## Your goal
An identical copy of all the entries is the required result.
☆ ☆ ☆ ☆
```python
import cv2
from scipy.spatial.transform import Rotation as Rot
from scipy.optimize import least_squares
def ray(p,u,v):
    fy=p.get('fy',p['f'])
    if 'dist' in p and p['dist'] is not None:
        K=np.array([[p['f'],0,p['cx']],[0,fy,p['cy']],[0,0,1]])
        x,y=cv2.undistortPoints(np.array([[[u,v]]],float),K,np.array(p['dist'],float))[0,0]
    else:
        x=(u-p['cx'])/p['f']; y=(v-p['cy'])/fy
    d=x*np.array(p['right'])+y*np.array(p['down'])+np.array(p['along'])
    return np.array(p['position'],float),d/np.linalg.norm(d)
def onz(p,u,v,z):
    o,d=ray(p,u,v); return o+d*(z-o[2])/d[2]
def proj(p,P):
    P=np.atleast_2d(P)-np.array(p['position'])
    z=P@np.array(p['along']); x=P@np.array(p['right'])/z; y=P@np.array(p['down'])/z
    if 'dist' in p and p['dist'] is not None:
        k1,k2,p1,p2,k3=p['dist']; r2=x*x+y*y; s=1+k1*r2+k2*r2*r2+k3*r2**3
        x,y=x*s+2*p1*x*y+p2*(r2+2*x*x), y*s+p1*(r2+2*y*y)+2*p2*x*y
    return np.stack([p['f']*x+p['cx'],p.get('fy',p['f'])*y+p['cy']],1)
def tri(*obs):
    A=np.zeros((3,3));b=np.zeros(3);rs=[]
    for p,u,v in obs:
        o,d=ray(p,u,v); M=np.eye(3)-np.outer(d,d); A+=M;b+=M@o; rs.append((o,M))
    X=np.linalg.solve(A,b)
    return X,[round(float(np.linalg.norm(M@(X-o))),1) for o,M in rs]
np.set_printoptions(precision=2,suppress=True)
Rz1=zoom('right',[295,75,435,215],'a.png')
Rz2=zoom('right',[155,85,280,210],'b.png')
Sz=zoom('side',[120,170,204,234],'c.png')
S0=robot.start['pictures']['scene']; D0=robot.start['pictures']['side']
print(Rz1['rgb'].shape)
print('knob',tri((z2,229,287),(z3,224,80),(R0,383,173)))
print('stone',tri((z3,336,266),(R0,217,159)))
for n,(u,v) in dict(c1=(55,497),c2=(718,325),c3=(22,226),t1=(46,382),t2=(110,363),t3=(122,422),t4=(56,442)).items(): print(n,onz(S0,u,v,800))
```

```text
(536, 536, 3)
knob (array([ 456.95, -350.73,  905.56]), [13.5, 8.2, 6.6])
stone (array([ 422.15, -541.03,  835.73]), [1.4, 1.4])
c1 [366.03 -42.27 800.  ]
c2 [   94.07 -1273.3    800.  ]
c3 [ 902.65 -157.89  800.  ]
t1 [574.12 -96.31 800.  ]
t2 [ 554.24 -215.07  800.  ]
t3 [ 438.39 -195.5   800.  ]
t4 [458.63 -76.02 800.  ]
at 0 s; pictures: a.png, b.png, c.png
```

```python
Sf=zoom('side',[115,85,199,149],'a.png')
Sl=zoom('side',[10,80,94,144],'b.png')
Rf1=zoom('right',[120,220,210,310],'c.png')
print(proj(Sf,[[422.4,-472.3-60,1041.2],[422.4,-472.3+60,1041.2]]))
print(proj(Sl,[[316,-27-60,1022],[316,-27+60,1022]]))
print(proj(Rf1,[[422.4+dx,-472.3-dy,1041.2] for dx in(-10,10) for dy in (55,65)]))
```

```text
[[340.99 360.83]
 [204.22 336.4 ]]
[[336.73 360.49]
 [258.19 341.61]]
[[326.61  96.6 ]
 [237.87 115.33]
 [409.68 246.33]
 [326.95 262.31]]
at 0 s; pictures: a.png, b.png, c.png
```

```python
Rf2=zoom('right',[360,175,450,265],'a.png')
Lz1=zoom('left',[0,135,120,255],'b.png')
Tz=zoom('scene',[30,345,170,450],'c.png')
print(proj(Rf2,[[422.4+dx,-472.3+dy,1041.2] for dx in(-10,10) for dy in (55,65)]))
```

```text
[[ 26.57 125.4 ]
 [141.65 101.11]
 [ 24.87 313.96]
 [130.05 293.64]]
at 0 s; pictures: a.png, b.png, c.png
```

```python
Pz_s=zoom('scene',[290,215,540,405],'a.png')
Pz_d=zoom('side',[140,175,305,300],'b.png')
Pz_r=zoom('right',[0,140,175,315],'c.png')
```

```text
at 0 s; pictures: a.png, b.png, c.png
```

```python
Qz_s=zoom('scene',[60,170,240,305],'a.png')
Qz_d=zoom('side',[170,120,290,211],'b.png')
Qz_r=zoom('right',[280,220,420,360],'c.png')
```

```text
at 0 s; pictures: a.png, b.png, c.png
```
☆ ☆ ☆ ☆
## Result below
```python
import cv2
from scipy.spatial.transform import Rotation as Rot
from scipy.optimize import least_squares
def ray(p,u,v):
    fy=p.get('fy',p['f'])
    if 'dist' in p and p['dist'] is not None:
        K=np.array([[p['f'],0,p['cx']],[0,fy,p['cy']],[0,0,1]])
        x,y=cv2.undistortPoints(np.array([[[u,v]]],float),K,np.array(p['dist'],float))[0,0]
    else:
        x=(u-p['cx'])/p['f']; y=(v-p['cy'])/fy
    d=x*np.array(p['right'])+y*np.array(p['down'])+np.array(p['along'])
    return np.array(p['position'],float),d/np.linalg.norm(d)
def onz(p,u,v,z):
    o,d=ray(p,u,v); return o+d*(z-o[2])/d[2]
def proj(p,P):
    P=np.atleast_2d(P)-np.array(p['position'])
    z=P@np.array(p['along']); x=P@np.array(p['right'])/z; y=P@np.array(p['down'])/z
    if 'dist' in p and p['dist'] is not None:
        k1,k2,p1,p2,k3=p['dist']; r2=x*x+y*y; s=1+k1*r2+k2*r2*r2+k3*r2**3
        x,y=x*s+2*p1*x*y+p2*(r2+2*x*x), y*s+p1*(r2+2*y*y)+2*p2*x*y
    return np.stack([p['f']*x+p['cx'],p.get('fy',p['f'])*y+p['cy']],1)
def tri(*obs):
    A=np.zeros((3,3));b=np.zeros(3);rs=[]
    for p,u,v in obs:
        o,d=ray(p,u,v); M=np.eye(3)-np.outer(d,d); A+=M;b+=M@o; rs.append((o,M))
    X=np.linalg.solve(A,b)
    return X,[round(float(np.linalg.norm(M@(X-o))),1) for o,M in rs]
np.set_printoptions(precision=2,suppress=True)
Rz1=zoom('right',[295,75,435,215],'a.png')
Rz2=zoom('right',[155,85,280,210],'b.png')
Sz=zoom('side',[120,170,204,234],'c.png')
S0=robot.start['pictures']['scene']; D0=robot.start['pictures']['side']
print(Rz1['rgb'].shape)
print('knob',tri((z2,229,287),(z3,224,80),(R0,383,173)))
print('stone',tri((z3,336,266),(R0,217,159)))
for n,(u,v) in dict(c1=(55,497),c2=(718,325),c3=(22,226),t1=(46,382),t2=(110,363),t3=(122,422),t4=(56,442)).items(): print(n,onz(S0,u,v,800))
```

```text
(536, 536, 3)
knob (array([ 456.95, -350.73,  905.56]), [13.5, 8.2, 6.6])
stone (array([ 422.15, -541.03,  835.73]), [1.4, 1.4])
c1 [366.03 -42.27 800.  ]
c2 [   94.07 -1273.3    800.  ]
c3 [ 902.65 -157.89  800.  ]
t1 [574.12 -96.31 800.  ]
t2 [ 554.24 -215.07  800.  ]
t3 [ 438.39 -195.5   800.  ]
t4 [458.63 -76.02 800.  ]
at 0 s; pictures: a.png, b.png, c.png
```

```python
Sf=zoom('side',[115,85,199,149],'a.png')
Sl=zoom('side',[10,80,94,144],'b.png')
Rf1=zoom('right',[120,220,210,310],'c.png')
print(proj(Sf,[[422.4,-472.3-60,1041.2],[422.4,-472.3+60,1041.2]]))
print(proj(Sl,[[316,-27-60,1022],[316,-27+60,1022]]))
print(proj(Rf1,[[422.4+dx,-472.3-dy,1041.2] for dx in(-10,10) for dy in (55,65)]))
```

```text
[[340.99 360.83]
 [204.22 336.4 ]]
[[336.73 360.49]
 [258.19 341.61]]
[[326.61  96.6 ]
 [237.87 115.33]
 [409.68 246.33]
 [326.95 262.31]]
at 0 s; pictures: a.png, b.png, c.png
```

```python
Rf2=zoom('right',[360,175,450,265],'a.png')
Lz1=zoom('left',[0,135,120,255],'b.png')
Tz=zoom('scene',[30,345,170,450],'c.png')
print(proj(Rf2,[[422.4+dx,-472.3+dy,1041.2] for dx in(-10,10) for dy in (55,65)]))
```

```text
[[ 26.57 125.4 ]
 [141.65 101.11]
 [ 24.87 313.96]
 [130.05 293.64]]
at 0 s; pictures: a.png, b.png, c.png
```

```python
Pz_s=zoom('scene',[290,215,540,405],'a.png')
Pz_d=zoom('side',[140,175,305,300],'b.png')
Pz_r=zoom('right',[0,140,175,315],'c.png')
```

```text
at 0 s; pictures: a.png, b.png, c.png
```

```python
Qz_s=zoom('scene',[60,170,240,305],'a.png')
Qz_d=zoom('side',[170,120,290,211],'b.png')
Qz_r=zoom('right',[280,220,420,360],'c.png')
```

```text
at 0 s; pictures: a.png, b.png, c.png
```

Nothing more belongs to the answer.